Still, Nichefinder saw its share of hard times. Initially, when it first started in 2004, its main business was exporting commodities like cashew nuts and gum arabic from Africa to India and also within Africa.

'But it became difficult to fight against the 'big boys',' said Mr Collinge wryly.

'These people could buy big shipments, shipments of 20,000 to 40,000 lbs of cashews, while we could only pull in 2,000 to 3,000 lbs worth. The worldwide commodities market became a power player market, and we couldn't compete.'

It focuses on three main categories of goods: telecommunication products and accessories, food-related FMCG goods like chocolates and biscuits, and 'hard' products like tyres and power tools.

And it has obviously been able to thrive because of its strong contacts in Russia, Nigeria, India and Ukraine.

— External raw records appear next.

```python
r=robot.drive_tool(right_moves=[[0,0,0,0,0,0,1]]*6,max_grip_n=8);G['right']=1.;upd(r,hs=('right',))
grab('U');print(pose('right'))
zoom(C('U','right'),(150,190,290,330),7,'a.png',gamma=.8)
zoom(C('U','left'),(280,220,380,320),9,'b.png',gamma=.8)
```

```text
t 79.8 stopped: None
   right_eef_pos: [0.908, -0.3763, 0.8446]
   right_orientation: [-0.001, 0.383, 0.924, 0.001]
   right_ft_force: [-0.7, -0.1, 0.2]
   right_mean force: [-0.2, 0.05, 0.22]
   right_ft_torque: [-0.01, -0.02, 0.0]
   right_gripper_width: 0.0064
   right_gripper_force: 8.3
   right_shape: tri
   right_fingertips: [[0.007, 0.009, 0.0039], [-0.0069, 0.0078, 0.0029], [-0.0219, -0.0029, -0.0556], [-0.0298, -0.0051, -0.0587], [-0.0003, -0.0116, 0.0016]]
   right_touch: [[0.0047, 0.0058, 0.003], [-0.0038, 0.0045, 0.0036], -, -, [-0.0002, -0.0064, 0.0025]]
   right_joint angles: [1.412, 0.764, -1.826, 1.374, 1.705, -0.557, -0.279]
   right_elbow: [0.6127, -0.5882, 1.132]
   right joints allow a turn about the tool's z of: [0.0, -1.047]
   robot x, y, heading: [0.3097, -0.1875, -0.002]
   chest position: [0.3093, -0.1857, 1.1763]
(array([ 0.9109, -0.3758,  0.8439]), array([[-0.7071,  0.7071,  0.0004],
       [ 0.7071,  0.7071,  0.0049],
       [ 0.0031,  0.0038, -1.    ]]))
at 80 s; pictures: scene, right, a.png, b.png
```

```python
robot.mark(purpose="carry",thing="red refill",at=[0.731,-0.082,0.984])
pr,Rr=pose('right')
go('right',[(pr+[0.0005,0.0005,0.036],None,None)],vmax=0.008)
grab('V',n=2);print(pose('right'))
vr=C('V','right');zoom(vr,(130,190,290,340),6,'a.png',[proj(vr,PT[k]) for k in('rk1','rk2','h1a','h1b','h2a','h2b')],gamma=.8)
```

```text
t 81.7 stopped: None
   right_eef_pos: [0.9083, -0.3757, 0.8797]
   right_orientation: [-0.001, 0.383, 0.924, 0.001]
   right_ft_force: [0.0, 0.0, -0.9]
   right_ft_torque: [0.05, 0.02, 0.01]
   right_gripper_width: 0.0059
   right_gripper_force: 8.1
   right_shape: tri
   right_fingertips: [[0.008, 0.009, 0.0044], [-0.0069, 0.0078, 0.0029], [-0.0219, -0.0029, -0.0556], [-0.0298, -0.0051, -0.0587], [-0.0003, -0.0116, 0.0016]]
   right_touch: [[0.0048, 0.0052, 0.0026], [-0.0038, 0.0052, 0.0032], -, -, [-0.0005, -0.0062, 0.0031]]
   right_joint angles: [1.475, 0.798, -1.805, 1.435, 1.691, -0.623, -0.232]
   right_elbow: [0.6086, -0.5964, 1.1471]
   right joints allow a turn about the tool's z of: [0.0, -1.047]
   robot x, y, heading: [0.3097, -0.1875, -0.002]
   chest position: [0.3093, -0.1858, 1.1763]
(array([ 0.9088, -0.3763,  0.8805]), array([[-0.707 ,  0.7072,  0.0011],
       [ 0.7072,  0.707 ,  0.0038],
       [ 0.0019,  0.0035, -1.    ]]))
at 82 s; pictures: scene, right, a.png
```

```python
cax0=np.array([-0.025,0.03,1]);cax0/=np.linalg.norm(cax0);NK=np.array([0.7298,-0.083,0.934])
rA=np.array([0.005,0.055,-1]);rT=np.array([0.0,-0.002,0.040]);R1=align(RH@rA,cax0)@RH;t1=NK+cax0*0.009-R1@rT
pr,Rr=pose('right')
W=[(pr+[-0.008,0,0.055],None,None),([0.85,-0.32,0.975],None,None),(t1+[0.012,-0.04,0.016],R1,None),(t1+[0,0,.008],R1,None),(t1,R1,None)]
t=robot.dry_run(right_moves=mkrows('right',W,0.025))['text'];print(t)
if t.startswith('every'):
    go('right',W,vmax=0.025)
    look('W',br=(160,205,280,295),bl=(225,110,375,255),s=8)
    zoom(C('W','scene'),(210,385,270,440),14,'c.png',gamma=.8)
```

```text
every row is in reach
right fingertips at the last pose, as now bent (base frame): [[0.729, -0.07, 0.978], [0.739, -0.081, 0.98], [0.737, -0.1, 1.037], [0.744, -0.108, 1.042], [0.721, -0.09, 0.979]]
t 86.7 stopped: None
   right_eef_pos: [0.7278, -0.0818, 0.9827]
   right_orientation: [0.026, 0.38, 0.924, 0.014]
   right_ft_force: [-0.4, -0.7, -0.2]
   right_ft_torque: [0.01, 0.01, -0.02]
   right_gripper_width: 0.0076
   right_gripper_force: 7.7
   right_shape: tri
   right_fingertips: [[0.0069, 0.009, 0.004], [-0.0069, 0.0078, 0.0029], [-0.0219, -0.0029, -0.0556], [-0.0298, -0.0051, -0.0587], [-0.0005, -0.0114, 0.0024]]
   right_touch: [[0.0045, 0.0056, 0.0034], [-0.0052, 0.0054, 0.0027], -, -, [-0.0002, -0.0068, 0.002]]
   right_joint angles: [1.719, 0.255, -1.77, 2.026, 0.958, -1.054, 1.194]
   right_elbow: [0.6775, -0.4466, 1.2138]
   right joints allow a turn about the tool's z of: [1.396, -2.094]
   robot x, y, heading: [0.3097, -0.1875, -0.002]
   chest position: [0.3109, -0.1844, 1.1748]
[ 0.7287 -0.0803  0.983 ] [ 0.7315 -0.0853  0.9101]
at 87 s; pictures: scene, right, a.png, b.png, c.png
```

The strong contact base could only come from the directors' keen savvy and industry know-how from their many years of experience in the region.

Its founding director, C S Gopalakrishna from India, has deep knowledge of the African commodity market, having worked with sales and distribution companies for many years before starting Nichefinder.

Its main office is located in Singapore, partly because Mr Gopalakrishna worked in Singapore for another company before founding Nichefinder.

But despite a physical presence in Singapore and its reputable presence as a distribution giant worldwide, it only has a staff of 15 people across its three other representative offices in the United Kingdom, Russia and India.

'We don't need to have a lot of staff. We ship everything so we use agents. There's no need for so much manpower,' said Mr Collinge.

But with growth an omnipresent concern for companies of all shapes and sizes, Nichefinder is seeking out new markets 'in South America and parts of Asia' to power its growth further.

With one leverage of course: 'Main distributorship,' emphasises Mr Collinge.